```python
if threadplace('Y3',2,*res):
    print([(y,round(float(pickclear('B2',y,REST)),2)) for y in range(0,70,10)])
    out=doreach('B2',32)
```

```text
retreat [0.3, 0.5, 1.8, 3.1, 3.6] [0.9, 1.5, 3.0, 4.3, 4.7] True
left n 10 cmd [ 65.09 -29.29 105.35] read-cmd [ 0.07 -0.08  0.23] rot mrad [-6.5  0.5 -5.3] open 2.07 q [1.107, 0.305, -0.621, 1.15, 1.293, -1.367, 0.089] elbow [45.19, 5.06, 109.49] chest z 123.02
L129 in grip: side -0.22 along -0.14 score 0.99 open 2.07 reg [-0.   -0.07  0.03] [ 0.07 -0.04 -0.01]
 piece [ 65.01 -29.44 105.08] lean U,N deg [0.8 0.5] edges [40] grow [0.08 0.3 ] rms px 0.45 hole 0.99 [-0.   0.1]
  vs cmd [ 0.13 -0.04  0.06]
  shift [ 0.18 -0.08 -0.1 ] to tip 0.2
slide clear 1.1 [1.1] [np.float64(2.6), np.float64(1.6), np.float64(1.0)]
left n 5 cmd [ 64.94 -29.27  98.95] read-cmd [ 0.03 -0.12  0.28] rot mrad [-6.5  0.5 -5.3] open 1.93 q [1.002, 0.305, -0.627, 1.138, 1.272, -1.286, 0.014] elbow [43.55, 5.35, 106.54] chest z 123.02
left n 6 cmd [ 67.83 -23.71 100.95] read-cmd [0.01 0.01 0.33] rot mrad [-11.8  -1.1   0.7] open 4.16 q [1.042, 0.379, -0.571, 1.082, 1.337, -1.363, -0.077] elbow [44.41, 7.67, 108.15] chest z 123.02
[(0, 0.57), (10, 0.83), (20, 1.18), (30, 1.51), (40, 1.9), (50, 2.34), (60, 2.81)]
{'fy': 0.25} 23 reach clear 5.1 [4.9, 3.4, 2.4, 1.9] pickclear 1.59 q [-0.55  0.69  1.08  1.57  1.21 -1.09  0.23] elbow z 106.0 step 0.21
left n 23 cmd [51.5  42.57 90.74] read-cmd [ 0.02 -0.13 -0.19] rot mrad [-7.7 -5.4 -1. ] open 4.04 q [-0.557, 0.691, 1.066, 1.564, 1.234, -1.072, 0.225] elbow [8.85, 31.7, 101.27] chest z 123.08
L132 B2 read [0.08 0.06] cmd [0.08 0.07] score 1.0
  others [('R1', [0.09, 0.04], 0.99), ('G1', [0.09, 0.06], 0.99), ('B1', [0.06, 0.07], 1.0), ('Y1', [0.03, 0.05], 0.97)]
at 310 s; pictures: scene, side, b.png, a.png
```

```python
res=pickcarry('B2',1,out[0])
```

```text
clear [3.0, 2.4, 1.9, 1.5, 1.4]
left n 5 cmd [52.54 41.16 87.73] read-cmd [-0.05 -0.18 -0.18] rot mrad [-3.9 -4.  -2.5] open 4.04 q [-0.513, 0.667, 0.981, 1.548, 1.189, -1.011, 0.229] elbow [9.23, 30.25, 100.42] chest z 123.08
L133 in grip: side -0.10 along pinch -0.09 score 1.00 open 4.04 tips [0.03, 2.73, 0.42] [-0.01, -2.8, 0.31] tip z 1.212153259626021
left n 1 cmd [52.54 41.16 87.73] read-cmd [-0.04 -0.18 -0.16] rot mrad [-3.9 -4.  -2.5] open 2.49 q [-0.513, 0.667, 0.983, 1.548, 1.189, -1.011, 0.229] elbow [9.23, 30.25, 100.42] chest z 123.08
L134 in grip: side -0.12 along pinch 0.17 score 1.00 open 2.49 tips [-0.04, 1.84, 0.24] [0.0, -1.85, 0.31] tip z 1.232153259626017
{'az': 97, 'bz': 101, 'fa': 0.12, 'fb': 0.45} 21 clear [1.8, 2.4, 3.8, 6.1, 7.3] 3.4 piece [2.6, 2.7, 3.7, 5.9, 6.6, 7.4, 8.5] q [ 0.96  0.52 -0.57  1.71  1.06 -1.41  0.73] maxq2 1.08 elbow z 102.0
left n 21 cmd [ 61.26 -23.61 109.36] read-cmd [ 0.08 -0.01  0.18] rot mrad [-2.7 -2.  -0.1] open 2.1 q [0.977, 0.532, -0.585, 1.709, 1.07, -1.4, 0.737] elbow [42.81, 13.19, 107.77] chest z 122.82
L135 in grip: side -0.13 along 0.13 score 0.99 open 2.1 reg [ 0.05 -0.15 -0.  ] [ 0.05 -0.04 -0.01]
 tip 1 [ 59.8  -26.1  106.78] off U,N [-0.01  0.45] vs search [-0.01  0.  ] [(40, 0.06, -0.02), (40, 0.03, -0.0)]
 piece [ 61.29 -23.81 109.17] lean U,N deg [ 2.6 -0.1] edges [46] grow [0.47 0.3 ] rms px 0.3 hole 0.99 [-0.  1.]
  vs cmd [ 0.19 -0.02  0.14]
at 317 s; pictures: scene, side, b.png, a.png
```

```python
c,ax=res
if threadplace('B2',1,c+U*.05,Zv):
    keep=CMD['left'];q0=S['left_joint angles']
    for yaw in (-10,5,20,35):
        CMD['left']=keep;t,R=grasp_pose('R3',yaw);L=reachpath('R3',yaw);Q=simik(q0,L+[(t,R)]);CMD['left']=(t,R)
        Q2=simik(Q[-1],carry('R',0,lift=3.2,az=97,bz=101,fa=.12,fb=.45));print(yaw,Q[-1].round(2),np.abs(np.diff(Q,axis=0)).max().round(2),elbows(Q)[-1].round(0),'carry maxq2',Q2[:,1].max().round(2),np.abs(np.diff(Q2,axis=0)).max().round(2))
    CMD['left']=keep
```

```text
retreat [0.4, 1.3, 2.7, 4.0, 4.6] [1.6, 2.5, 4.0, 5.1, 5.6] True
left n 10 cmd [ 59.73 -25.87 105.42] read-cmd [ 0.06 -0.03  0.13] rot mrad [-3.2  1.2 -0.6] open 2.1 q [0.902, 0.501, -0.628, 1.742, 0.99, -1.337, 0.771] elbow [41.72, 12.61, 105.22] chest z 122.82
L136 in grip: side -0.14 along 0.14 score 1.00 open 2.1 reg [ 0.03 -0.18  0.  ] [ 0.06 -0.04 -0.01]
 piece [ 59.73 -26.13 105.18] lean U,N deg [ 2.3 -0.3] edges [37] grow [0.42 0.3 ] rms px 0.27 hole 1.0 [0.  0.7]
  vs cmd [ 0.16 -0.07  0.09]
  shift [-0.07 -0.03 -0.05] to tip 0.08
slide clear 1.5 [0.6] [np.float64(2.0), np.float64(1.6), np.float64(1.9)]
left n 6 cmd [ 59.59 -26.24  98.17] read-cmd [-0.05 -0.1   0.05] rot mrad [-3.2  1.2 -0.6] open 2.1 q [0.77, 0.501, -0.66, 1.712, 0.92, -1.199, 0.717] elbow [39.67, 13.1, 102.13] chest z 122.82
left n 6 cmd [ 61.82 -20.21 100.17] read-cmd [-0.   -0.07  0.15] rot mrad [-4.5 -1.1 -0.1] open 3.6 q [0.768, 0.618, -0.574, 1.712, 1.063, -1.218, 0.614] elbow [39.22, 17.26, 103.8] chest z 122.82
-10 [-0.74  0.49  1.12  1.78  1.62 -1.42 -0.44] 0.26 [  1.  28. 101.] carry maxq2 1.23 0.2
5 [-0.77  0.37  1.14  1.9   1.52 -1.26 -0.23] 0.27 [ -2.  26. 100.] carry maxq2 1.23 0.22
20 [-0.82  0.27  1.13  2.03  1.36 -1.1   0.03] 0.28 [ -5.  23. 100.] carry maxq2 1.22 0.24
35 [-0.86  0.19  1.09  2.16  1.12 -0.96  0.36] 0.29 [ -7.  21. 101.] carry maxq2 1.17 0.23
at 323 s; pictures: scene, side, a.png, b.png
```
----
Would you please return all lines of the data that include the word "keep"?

    keep=CMD['left'];q0=S['left_joint angles']
        CMD['left']=keep;t,R=grasp_pose('R3',yaw);L=reachpath('R3',yaw);Q=simik(q0,L+[(t,R)]);CMD['left']=(t,R)
    CMD['left']=keep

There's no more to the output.